The Scientific Mindset and the Exclusion of Meaning October 16, 2017

Nihilism

The scientific view of the universe isn’t wrong, but it’s not complete. What’s missing is meaning.

Excluding the Subjective

Even a stopped clock is right twice a day. Even though I suspect Jordan Peterson’s average is lower than that, he made a remarkably perceptive comment in his discussion with Stefan Molyneux earlier this year.

(I’m not going to link the video; if you really need to see and hear two right-wing gasbags backslap each other for an hour and pretend to solve the problems of the world by ridiculing feminists and lefties, look it up on Molyneux’s YouTube channel.)

Early in the video, Peterson set the stage by describing the cultural problem with equating scientific knowledge with reality:

The methodology of science by definition excludes the subjective from consideration. And the problem is that you can’t exclude the subjective from consideration without excluding the subject, and since we’re all subjects that’s a major problem. (…) The reduction of the world of Being to the objective world has reduced people’s ability to believe in the reality of meaning in life. And that’s an awful catastrophe. It’s more accurate to say that it’s reduced people’s ability to believe in the positive meaning of life, because the negative meaning of life announces itself. And no amount of rational disbelief will rid you of anxiety and pain. But you can certainly subject anything positive you do the sort of critique that you might sum up stupidly by saying something like, “Well, in a million years, who the hell’s gonna know the difference?” Or, you know, “We’re just dust specks on this little dust mote of a planet in an infinitely large galaxy and who the hell cares what we do, or what I do today or tomorrow. Why is it relevant? Why is it meaningful?” And because we can’t get a sense of the meaning of meaning or the reality of meaning, it leaves us adrift and lost in a world of nihilism and pain. Not psychologically tenable. Truly not.

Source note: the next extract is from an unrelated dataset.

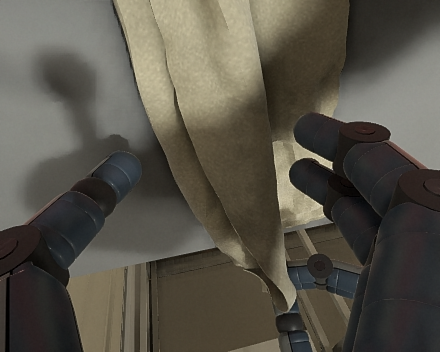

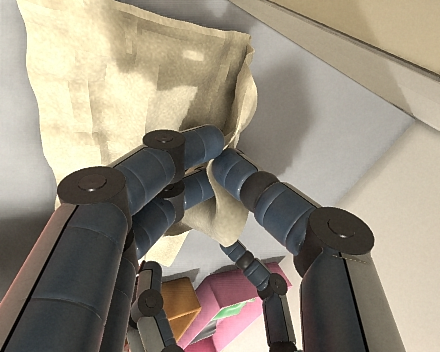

Peterson’s host quickly steered the discussion away from this cogent point to a discussion of the wealth production scientific progress has made possible.

The Meaning of Meaning

Regardless of my disagreement with Peterson on politics, I think he’s made a very important point here. I’ve talked before about the way scientific endeavor excludes the subject and creates an illusion of de-humanized reality. But it’s interesting to see Peterson make the point in discussion with a guy whose audience wouldn’t otherwise tolerate ideas critical of science.

People in these discussion boards have dismissed the idea of meaning as sentimental nonsense because science isn’t equipped to answer “the why questions.” Others say meaning is just a function of language, so it’s a human construct that’s ultimately illusory because it wouldn’t exist if there were no humans.

However, Peterson appears to be saying that the if-there-were-no-humans canard is beside the point because we’re here and constantly introducing meaning into phenomena; scientific inquiry itself is a process of imposing order onto reality to make it comprehensible (that is, meaningful) to human minds. In other words, meaning is part of reality, just not an empirically verifiable part.

What do you think? Is the way we see the universe through science the only “real” way, or is our subjective experience part of reality too? Is meaning an illusion, or is it impossible to define the universe without making it meaningful?